L’autre jour il assistait à la conversation de deux ou trois jeunes gens assez sots, qui discutaient sur la religion et le gouvernement, et qui vinrent à tenir des propos irréligieux. (M. Howard de Howard est lui-même trop peu substantiel pour n’avoir pas de tendances au spiritualisme.) Cependant il se contenta de s’agiter sur sa chaise. On se mit ensuite à dire du mal du souverain ; M. Howard de Howard s’agita de nouveau sur sa chaise ; mais voilà que ces jeunes gens passèrent à l’aristocratie qu’ils n’épargnèrent pas davantage ; là-dessus ce diminutif de grand personnage (magni nominis umbra) ne put se contenir plus longtemps. Il se leva, lança un regard sévère aux jeunes gens interdits et leur tint ce discours : « Messieurs, je suis demeure assis en silence pendant que vous tourniez en dérision mon roi et que vous blasphémiez mon Dieu ; mais maintenant que vous attaquez l’aristocratie, je ne puis plus méconnaître vos intentions blessantes : Messieurs, c’est une insulte personnelle. »

— Dites-moi, Vincent, lui demandai-je après un instant de silence, avez-vous quelquefois rencontré, à Paris, un monsieur Thornton ?

— Thornton ? Thornton ? me dit-il, en ayant l’air de rappeler ses souvenirs ? Lequel ? est-ce Tom Thornton ?

— Je pense que ce doit être cela, lui répondis-je ; cet individu qui doit s’appeler Tom Thornton a le visage plein et coloré et porte une cravate à petits pois ; Tom, c’est cela, il doit s’appeler Tom !

— N’est-cc pas un individu entre vingt et trente ans, dit Vincent, un peu court, qui a les cheveux et les favoris roux ?

— Précisément, lui dis-je, est-ce que tous les Tom ne se ressemblent pas ?

— Ah ! dit Vincent, je le reconnais bien ; c’est un garçon adroit et habile, mais c’est un misérable. C’est le fils d’un intendant du Lancashire ; il a été élevé pour être procureur ; mais comme il avait de la gaîté et de l’entrain il devint le favori du maître de son père, une espèce de Mécène qui protégeait les joueurs de bâton, les joueurs et les jockeys. Dans cette maison il fit la connaissance de quelques personnes d’un rang distingué mais qui avaient les mêmes goûts que leur hôte : ces gens-là qui prennent la rudesse et la vulgarité de ses manières pour de l’honnêteté et ses proverbes prétentieux pour de l’esprit, l’admirent dans leur société. C’est chez une de ces personnes que je l’ai vu. Je pense que depuis peu ses affaires se sont un peu gâtées ; quels que soient les motifs qui l’ont fait émigrer d’Angleterre à Paris (quelques abominations mal blanchies… quelques innocentes noirceurs, comme dit Charles Lamb en parlant des ramoneurs), je n’imagine pas quel métier il peut faire. Je croirais volontiers qu’il vient ici pour tâcher de gagner sa vie ; car partout où il y a des Anglais assez sots pour être dupes, il y a des Anglais assez fripons pour les exploiter.

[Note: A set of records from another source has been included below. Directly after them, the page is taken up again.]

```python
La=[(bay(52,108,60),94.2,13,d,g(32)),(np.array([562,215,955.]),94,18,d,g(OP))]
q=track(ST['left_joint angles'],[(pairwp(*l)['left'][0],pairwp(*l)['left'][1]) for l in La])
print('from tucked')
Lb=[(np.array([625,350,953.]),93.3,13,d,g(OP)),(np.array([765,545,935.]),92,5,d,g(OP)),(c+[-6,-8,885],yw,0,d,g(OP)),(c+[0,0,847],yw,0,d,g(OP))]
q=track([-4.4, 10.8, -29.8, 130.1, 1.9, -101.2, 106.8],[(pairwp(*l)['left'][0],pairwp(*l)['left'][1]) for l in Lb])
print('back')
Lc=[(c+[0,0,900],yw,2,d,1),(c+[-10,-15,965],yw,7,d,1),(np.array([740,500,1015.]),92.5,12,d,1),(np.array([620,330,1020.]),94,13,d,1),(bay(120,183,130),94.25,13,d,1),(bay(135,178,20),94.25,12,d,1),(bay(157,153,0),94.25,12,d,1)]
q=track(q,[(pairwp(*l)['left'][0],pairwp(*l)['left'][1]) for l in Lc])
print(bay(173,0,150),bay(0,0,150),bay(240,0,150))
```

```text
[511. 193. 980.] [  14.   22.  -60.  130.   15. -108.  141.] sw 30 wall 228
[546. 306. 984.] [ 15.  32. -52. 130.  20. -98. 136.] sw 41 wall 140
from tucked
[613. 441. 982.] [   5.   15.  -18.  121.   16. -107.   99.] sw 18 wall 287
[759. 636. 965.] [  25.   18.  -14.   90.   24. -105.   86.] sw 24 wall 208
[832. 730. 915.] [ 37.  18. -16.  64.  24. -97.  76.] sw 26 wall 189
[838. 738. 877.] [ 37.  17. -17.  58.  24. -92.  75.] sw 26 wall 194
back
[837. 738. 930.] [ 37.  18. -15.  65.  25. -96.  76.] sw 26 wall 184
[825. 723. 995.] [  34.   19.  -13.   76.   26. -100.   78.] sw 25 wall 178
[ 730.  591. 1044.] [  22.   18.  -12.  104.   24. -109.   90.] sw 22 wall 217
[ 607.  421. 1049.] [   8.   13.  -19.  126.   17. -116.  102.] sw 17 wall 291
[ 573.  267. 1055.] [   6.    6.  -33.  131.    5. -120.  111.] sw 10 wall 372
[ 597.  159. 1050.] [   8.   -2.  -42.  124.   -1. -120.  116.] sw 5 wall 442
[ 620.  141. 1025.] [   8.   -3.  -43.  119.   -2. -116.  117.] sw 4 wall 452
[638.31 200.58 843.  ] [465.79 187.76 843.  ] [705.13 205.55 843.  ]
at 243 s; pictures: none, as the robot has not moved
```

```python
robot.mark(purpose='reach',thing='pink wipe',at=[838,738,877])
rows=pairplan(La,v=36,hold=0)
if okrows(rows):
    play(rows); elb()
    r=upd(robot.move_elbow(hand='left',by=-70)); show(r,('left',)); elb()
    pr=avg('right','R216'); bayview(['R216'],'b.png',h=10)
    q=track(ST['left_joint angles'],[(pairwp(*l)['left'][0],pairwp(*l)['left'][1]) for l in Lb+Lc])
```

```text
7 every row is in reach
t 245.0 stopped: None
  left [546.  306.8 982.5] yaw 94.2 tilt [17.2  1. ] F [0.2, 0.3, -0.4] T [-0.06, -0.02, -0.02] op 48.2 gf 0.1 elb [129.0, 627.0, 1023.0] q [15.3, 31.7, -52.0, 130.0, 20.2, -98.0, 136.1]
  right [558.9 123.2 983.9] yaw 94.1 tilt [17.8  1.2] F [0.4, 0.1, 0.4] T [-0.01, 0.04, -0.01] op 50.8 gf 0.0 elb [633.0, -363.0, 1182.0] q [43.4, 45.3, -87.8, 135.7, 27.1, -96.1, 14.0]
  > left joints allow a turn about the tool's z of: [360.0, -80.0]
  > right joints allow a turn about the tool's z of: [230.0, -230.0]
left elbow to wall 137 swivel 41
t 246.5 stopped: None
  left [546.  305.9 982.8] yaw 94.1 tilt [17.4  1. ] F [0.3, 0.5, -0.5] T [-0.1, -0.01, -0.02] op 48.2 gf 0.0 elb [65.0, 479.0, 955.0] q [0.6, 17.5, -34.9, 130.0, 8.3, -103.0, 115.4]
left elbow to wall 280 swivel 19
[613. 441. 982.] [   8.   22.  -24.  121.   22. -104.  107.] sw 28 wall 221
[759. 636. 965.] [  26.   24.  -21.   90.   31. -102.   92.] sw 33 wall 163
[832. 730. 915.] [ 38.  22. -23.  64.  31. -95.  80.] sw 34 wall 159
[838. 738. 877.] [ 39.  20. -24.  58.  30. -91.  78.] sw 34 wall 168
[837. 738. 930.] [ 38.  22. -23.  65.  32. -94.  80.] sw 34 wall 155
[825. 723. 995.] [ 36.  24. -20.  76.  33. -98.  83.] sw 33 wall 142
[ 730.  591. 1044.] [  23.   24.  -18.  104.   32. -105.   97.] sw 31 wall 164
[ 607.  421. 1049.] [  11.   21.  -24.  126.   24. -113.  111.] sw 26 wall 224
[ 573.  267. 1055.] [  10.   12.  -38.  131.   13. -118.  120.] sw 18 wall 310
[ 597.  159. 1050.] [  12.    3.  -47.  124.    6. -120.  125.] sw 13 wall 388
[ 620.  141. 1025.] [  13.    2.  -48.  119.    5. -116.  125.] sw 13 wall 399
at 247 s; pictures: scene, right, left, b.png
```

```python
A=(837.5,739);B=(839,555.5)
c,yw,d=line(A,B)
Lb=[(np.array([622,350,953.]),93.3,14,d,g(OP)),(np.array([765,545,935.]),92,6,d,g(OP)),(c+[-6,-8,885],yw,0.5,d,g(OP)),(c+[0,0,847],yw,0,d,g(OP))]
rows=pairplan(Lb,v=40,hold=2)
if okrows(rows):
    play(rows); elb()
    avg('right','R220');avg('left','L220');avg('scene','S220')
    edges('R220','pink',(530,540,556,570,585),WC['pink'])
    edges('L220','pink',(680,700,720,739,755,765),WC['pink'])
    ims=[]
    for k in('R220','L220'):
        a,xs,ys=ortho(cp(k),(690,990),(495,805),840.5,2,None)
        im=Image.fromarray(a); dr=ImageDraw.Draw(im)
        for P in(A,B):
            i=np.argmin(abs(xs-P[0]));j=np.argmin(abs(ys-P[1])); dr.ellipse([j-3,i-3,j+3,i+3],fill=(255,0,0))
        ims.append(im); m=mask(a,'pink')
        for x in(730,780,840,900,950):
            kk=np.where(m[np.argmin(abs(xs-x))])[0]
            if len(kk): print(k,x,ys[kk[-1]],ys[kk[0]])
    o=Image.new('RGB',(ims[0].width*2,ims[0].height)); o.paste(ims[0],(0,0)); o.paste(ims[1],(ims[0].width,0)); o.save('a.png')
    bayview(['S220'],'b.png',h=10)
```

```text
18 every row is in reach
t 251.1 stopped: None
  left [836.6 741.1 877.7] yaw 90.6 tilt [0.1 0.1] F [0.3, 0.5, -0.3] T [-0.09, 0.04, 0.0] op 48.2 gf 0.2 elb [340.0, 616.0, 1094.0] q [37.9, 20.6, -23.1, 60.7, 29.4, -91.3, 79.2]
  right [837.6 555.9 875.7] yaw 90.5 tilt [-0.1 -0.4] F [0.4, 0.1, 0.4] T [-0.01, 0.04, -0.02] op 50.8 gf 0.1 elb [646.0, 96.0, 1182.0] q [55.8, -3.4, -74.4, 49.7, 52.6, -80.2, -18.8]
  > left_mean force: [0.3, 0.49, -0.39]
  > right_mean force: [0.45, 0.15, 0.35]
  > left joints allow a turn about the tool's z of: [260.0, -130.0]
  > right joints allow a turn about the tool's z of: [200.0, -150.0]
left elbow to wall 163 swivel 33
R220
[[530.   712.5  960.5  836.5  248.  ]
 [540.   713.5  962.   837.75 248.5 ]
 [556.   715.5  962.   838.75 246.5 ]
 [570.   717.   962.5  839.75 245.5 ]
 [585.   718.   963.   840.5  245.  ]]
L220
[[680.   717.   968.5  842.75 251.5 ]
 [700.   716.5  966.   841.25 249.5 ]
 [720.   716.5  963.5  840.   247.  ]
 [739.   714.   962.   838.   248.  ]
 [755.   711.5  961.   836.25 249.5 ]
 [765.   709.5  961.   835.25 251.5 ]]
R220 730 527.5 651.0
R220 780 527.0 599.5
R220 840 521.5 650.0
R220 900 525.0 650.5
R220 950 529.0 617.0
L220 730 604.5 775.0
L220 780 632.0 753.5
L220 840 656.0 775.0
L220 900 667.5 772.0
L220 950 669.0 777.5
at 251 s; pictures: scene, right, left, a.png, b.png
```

— Assurément, lui dis-je, mais est-ce qu’il y a ici assez de sots pour nourrir les coquins ?

— Oui, parce que les coquins sont comme les araignées, ils se mangent les uns les autres, quand ils n’ont pas pu attraper autre chose. Or, Thornton ne risque rien, tant que subsistera la loi naturelle qui veut que les plus grands fourbes dévorent les plus petits, car il n’est pas possible de trouver un plus grand fourbe que lui… Si vous avez fait sa connaissance, mon cher Pelham, je vous conseille de faire attention à vous, car si l’on venait me dire plus tard qu’il ne vous a pas volé, mendié, ou emprunté de l’argent, j’aimerais autant croire que M. Howard de Howard est devenu gras et que M. Aberton a cessé d’être un imbécile. Et maintenant, noble Pelham, au revoir. Il est plus aisé d’être sage pour les autres que de l’être pour soi-même. »

  1. Les Chinois, considérant la boussole comme un don de Dieu, ont pour cet instrument un respect idolâtre.